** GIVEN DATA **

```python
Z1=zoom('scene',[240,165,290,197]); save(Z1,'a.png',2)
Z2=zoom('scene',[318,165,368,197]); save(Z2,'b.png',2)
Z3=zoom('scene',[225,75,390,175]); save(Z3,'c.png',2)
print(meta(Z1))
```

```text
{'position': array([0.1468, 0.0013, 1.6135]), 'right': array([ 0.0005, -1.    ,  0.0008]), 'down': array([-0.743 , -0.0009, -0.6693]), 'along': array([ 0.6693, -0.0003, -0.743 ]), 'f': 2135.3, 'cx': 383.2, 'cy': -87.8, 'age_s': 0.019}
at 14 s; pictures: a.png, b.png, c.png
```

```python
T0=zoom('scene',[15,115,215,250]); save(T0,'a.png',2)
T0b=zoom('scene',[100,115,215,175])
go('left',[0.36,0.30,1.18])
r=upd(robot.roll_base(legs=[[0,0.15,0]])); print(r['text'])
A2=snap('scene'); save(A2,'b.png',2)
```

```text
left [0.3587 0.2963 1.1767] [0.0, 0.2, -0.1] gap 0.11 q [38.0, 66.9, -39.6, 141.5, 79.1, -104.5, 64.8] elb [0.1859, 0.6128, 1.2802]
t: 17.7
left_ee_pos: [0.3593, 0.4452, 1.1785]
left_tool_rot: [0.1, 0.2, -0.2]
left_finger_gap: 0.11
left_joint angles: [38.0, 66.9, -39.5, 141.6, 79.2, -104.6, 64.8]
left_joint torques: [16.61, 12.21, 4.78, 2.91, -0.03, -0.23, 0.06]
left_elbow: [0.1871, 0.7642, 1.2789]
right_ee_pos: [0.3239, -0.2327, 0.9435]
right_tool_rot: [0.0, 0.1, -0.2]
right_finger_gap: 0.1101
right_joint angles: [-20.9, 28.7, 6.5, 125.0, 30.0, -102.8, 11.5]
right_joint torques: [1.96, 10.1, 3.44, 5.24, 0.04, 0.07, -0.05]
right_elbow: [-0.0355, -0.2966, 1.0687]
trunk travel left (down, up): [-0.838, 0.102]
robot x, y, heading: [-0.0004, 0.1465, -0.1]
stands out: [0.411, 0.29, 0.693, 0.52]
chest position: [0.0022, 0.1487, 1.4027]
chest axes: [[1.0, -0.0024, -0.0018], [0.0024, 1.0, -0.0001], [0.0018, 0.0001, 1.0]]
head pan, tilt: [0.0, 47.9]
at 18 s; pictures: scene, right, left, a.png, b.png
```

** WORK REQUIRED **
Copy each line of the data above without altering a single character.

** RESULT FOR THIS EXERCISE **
```python
Z1=zoom('scene',[240,165,290,197]); save(Z1,'a.png',2)
Z2=zoom('scene',[318,165,368,197]); save(Z2,'b.png',2)
Z3=zoom('scene',[225,75,390,175]); save(Z3,'c.png',2)
print(meta(Z1))
```

```text
{'position': array([0.1468, 0.0013, 1.6135]), 'right': array([ 0.0005, -1.    ,  0.0008]), 'down': array([-0.743 , -0.0009, -0.6693]), 'along': array([ 0.6693, -0.0003, -0.743 ]), 'f': 2135.3, 'cx': 383.2, 'cy': -87.8, 'age_s': 0.019}
at 14 s; pictures: a.png, b.png, c.png
```

```python
T0=zoom('scene',[15,115,215,250]); save(T0,'a.png',2)
T0b=zoom('scene',[100,115,215,175])
go('left',[0.36,0.30,1.18])
r=upd(robot.roll_base(legs=[[0,0.15,0]])); print(r['text'])
A2=snap('scene'); save(A2,'b.png',2)
```

```text
left [0.3587 0.2963 1.1767] [0.0, 0.2, -0.1] gap 0.11 q [38.0, 66.9, -39.6, 141.5, 79.1, -104.5, 64.8] elb [0.1859, 0.6128, 1.2802]
t: 17.7
left_ee_pos: [0.3593, 0.4452, 1.1785]
left_tool_rot: [0.1, 0.2, -0.2]
left_finger_gap: 0.11
left_joint angles: [38.0, 66.9, -39.5, 141.6, 79.2, -104.6, 64.8]
left_joint torques: [16.61, 12.21, 4.78, 2.91, -0.03, -0.23, 0.06]
left_elbow: [0.1871, 0.7642, 1.2789]
right_ee_pos: [0.3239, -0.2327, 0.9435]
right_tool_rot: [0.0, 0.1, -0.2]
right_finger_gap: 0.1101
right_joint angles: [-20.9, 28.7, 6.5, 125.0, 30.0, -102.8, 11.5]
right_joint torques: [1.96, 10.1, 3.44, 5.24, 0.04, 0.07, -0.05]
right_elbow: [-0.0355, -0.2966, 1.0687]
trunk travel left (down, up): [-0.838, 0.102]
robot x, y, heading: [-0.0004, 0.1465, -0.1]
stands out: [0.411, 0.29, 0.693, 0.52]
chest position: [0.0022, 0.1487, 1.4027]
chest axes: [[1.0, -0.0024, -0.0018], [0.0024, 1.0, -0.0001], [0.0018, 0.0001, 1.0]]
head pan, tilt: [0.0, 47.9]
at 18 s; pictures: scene, right, left, a.png, b.png
```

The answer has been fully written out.